Source: Socialbakers
That’s because “despite appearances, we still spend huge amounts of our days doing things that traditional advertising channels can reach with real impact,” says Graemer. “For brands that want to strengthen and build perceptions and achieve long-term success, they’re generally an essential part of the media mix.”
In fact, looking at the effectiveness of channels across five core areas (targeting capabilities, ROI, triggering emotion, increasing brand salience and reach) research from Ebiquity in March found TV came out top, followed by radio, print and OOH, with online the weakest performer. Even with its unprecedented access to user data, social media platforms still came second to radio on targeting consumers in the right place, at the right time, the research found, despite the perception of agencies that the traditional media would perform far more poorly. ‘Traditional media are undervalued by advertisers and agencies,’ said the report. ‘Conversely, advertisers and agencies notably over-rated the performance of online video and social media.’

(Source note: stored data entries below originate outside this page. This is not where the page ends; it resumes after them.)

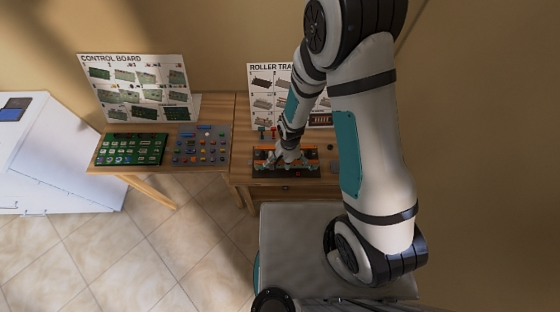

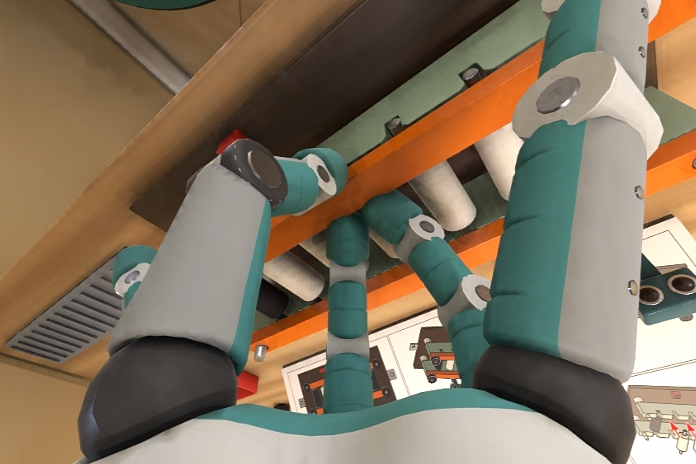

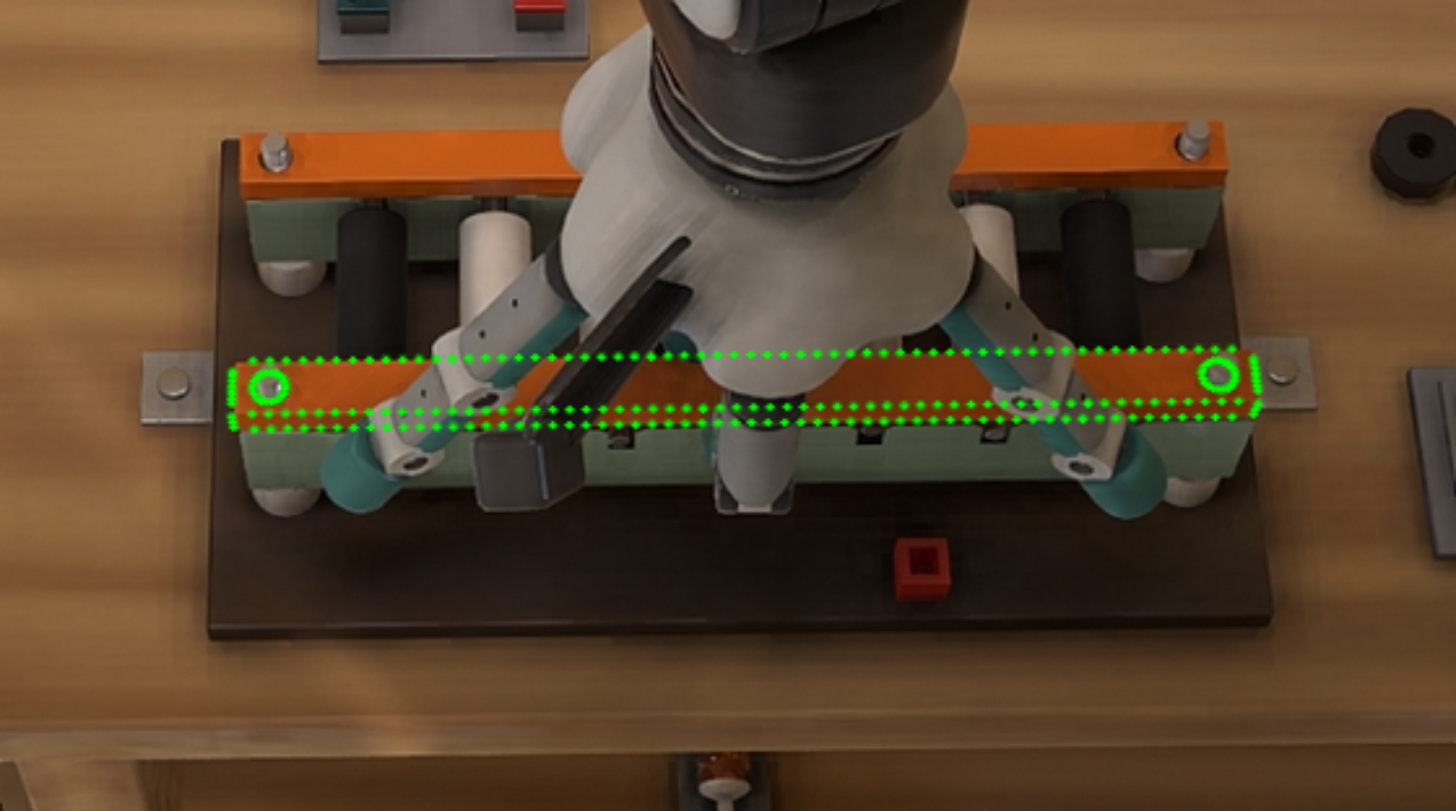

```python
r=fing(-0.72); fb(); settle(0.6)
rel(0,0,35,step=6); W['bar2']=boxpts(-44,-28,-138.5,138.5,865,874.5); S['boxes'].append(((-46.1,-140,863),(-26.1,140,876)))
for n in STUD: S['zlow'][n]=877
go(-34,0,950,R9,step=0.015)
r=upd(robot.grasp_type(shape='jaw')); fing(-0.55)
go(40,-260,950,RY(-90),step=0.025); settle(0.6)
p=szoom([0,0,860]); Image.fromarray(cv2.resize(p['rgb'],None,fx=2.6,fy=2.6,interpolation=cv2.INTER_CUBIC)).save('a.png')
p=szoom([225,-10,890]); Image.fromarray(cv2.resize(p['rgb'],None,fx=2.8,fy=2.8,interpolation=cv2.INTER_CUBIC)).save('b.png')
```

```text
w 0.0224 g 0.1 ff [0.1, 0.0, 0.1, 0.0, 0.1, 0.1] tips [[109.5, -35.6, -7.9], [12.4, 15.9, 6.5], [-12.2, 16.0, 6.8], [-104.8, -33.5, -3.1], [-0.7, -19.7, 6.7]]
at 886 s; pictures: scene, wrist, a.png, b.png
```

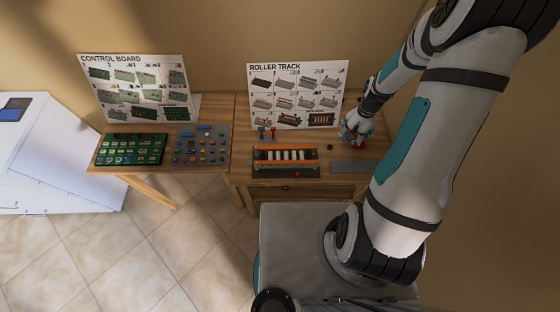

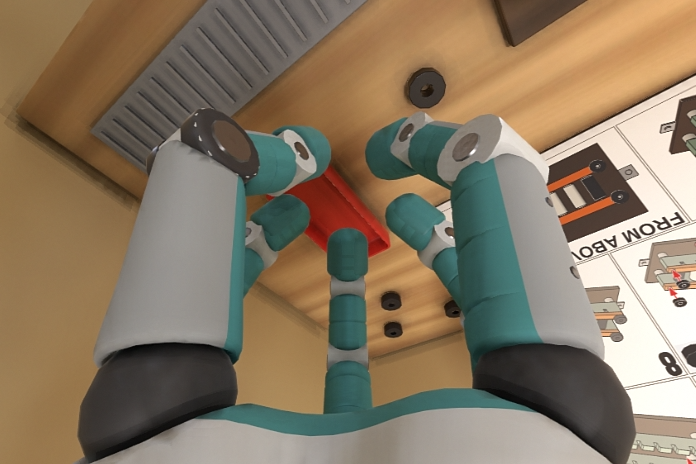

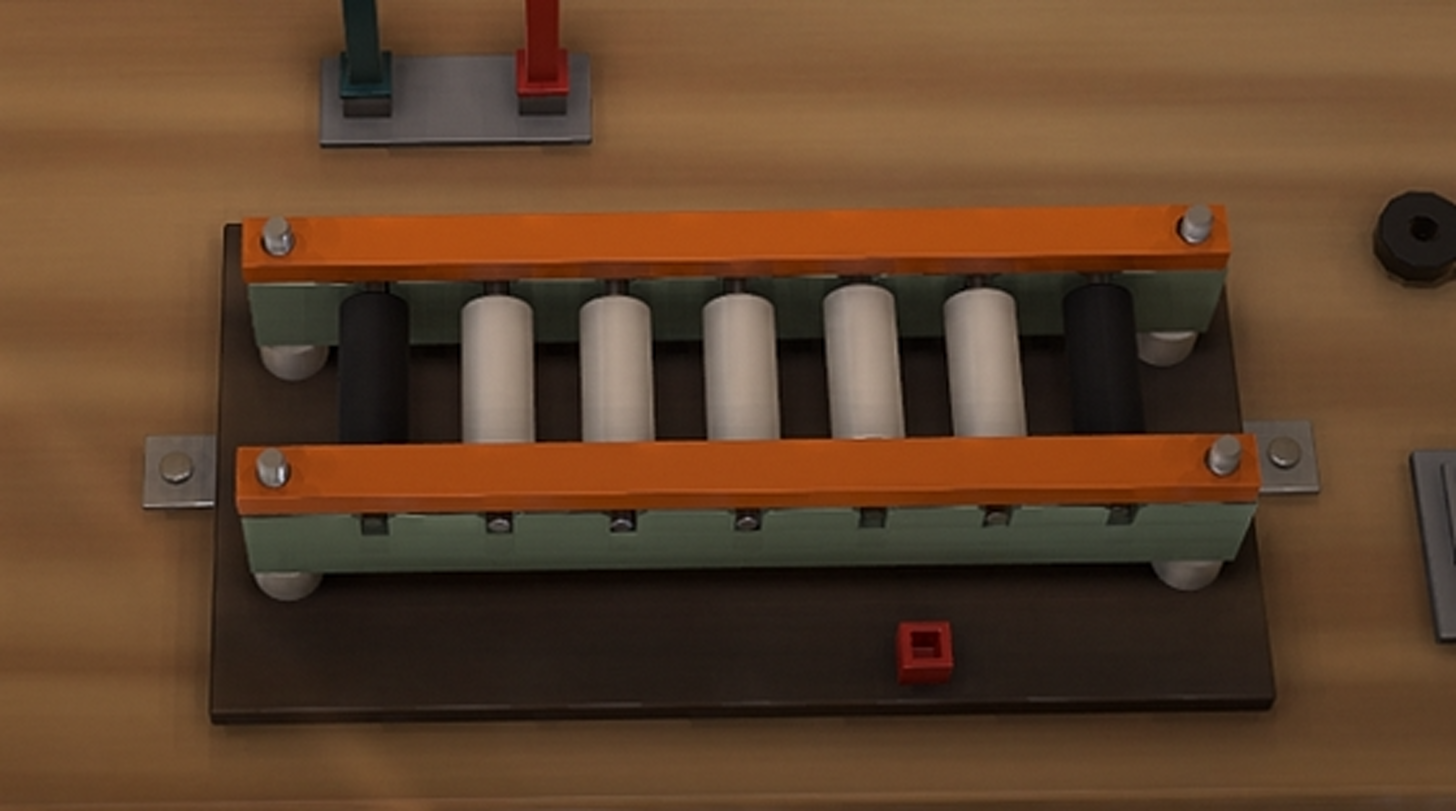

“TV and other traditional media still has a really strong effectiveness story,” adds Nairn. “TV still generates huge numbers that many online campaigns could only dream of. The onus is on some of the other platforms to catch up with that and apply the same rigour.”
Not that the divide between digital and traditional is always straightforward, points out Jon Evans, marketing and business development director at Lucozade Ribena Suntory. “Audio-visual is the most powerful way of reaching our consumers but then there’s a massive blurring of lines with digital on how that’s consumed.” In 2017 its 90-second Lucozade Sport TV ad featuring Anthony Joshua was aired five times on TV, for example, but viewed 25 million times online. “I think the lines are more blurred than ever before.”
Integrated channel approach
Ultimately the key to any successful marketing campaign is blending the new opportunities of digital with the tried and tested results of traditional channels anyway, believes Davidson. “The mistake is not to have an integrated channel approach. All the data I’ve seen over the years shows that integration of channels, with a mix of digital and traditional media, pays back more than low or solo use of channels. If people are chasing digital because it’s new rather than because it has a role in an integrated approach, they’re missing a trick.”
Which is just as true if they’re allowing recent events to put them off dabbling in digital full stop. “Relying too heavily on the tried and the trusted will seriously limit your impact, and to make the most of the current marketing environment requires a significant shift in mindset and approach,” says Ostler.
“Every channel has a part to play in delivering against a campaign’s objectives, and channel choice should be based on strategy, and seek to maximise synergy effects across channels.”
In that environment undoubtedly “digital is becoming less of a helpful term,” adds Nairn. But against a backdrop of bots, brand safety concerns and ethically dubious big data, the question still remains, “in a world where everything is digital, how do you apply the same standards of rigour and not just jump into the latest, shiniest platform without really scrutinising what you’re getting for your money as an advertiser?”